Do you close your eyes every time you walk past that stack of bills on your desk or the kitchen table because you just don’t want to have to come to grips with them? If you have multiple credit cards, an auto loan, a personal line of credit, student loans and a couple of revolving lines of credit, the odds are that you’re in a heap of trouble with debt.
Make a list
The first thing you need to do in debt management is make a list of all of those obligations with the amount owed on each and your due dates. You’ll probably find your biggest problems are your credit card debts. Most people don’t realize this but you can contact those credit card companies and negotiate reductions in your interest rates. We have seen instances where the interest rate on a $4000 balance was cut from 16% to 7% and another where the credit card had a balance of $2550 and the interest was cut from 24% to 6%.

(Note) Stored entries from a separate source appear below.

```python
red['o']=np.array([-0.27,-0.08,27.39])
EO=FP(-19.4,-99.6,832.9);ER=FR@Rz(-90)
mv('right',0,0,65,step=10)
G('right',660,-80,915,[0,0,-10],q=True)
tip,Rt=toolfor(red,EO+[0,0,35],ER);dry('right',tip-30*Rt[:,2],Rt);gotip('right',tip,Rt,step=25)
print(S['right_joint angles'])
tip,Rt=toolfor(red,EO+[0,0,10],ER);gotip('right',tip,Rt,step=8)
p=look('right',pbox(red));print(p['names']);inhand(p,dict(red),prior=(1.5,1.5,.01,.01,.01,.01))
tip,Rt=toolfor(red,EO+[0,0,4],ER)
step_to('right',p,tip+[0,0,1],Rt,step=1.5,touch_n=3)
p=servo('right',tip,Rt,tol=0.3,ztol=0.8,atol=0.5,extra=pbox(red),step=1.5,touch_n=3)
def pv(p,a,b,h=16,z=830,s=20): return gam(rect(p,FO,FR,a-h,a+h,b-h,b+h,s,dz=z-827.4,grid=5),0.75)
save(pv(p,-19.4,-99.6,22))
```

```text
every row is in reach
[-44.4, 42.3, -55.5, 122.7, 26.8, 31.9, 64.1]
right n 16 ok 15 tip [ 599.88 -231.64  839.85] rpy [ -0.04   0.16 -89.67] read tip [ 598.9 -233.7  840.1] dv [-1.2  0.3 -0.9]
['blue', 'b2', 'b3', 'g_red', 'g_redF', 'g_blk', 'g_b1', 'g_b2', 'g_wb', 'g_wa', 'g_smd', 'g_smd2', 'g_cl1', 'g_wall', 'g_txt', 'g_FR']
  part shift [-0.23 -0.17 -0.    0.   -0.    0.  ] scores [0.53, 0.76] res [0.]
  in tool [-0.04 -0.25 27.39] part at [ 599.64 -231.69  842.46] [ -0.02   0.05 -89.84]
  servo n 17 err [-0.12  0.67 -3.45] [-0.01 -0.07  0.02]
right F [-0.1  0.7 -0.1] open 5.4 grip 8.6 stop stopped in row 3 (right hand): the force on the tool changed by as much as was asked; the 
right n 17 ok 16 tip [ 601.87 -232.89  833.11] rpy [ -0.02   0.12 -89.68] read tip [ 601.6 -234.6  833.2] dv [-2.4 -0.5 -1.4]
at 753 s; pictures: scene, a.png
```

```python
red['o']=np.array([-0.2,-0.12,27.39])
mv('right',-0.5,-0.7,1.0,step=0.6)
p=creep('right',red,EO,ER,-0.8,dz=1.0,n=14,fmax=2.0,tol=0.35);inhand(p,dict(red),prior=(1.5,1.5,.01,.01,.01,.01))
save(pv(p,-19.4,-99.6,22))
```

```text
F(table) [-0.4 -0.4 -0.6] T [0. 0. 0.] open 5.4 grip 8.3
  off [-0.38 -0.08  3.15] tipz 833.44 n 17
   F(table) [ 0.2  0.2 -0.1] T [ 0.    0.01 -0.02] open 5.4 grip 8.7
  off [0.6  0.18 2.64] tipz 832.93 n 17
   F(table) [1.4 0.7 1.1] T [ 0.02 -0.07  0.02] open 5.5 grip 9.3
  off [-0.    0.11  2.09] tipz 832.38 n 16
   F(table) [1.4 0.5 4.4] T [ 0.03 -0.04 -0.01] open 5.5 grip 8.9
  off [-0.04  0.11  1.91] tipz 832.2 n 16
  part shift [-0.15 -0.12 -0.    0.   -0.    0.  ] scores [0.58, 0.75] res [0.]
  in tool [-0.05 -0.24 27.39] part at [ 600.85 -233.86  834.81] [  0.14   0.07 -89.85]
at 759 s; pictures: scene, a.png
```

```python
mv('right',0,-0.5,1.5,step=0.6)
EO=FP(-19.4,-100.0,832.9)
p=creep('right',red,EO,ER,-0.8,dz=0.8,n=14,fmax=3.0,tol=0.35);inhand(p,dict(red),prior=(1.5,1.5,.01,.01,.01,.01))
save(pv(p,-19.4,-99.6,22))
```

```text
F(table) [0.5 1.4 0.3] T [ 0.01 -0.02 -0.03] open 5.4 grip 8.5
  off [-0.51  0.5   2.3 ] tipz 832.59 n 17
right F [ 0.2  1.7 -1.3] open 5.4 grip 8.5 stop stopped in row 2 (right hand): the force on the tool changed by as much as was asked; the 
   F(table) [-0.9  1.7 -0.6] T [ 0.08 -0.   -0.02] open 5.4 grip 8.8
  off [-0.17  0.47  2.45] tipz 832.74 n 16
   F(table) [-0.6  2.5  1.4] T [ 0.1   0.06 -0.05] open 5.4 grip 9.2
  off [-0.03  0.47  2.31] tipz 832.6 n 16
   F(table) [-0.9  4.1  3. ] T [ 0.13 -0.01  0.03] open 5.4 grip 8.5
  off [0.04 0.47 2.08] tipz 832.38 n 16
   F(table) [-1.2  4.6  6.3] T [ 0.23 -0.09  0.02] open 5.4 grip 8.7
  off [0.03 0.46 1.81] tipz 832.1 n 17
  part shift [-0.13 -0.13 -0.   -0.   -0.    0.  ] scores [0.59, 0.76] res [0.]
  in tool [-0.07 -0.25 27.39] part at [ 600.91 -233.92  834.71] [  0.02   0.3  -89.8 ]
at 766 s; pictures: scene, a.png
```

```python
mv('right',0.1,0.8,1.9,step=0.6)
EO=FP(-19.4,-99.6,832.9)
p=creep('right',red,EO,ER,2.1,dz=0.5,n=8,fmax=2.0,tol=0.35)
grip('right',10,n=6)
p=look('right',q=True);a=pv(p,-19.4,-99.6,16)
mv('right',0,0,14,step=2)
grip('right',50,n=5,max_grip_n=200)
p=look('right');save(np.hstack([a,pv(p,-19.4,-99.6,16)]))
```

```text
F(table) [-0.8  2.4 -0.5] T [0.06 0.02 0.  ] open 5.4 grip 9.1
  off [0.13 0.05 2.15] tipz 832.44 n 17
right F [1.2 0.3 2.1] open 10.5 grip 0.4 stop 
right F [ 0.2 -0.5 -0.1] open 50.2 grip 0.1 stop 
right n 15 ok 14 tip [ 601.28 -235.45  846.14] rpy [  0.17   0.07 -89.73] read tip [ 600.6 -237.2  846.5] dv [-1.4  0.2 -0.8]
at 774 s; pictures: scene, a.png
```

If negotiating a reduction in your interest rates is not enough to get your debts managed you need to think seriously about consolidating your obligations. There are several ways to accomplish this. First, if your credit cards have high interest rates you could transfer all their balances to one with a lower interest rate. This would have a second benefit in that you would now have just one payment to make a month versus the multiple payments you’re currently making. If you could qualify – which might not be easy – a better option would be to transfer all those balances to a 0% interest balance transfer card. There are currently cards available that offer interest-free periods varying from six to 18 months. This would give you time to pay down or even pay off your balance.
Get a loan
A second way to consolidate your credit card debts, personal lines of credit, medical debts and so on would be to get a debt consolidation loan. If you own your home and have some equity in it you should be able to get a homeowner equity line of credit (HELOC) or a home equity loan. These are called secured loans because you’ve used your house as collateral to secure them. The downside to this is that you’re putting your house at risk. Alternately, you might be able to get a personal loan or signature loan where you would not have to provide any collateral.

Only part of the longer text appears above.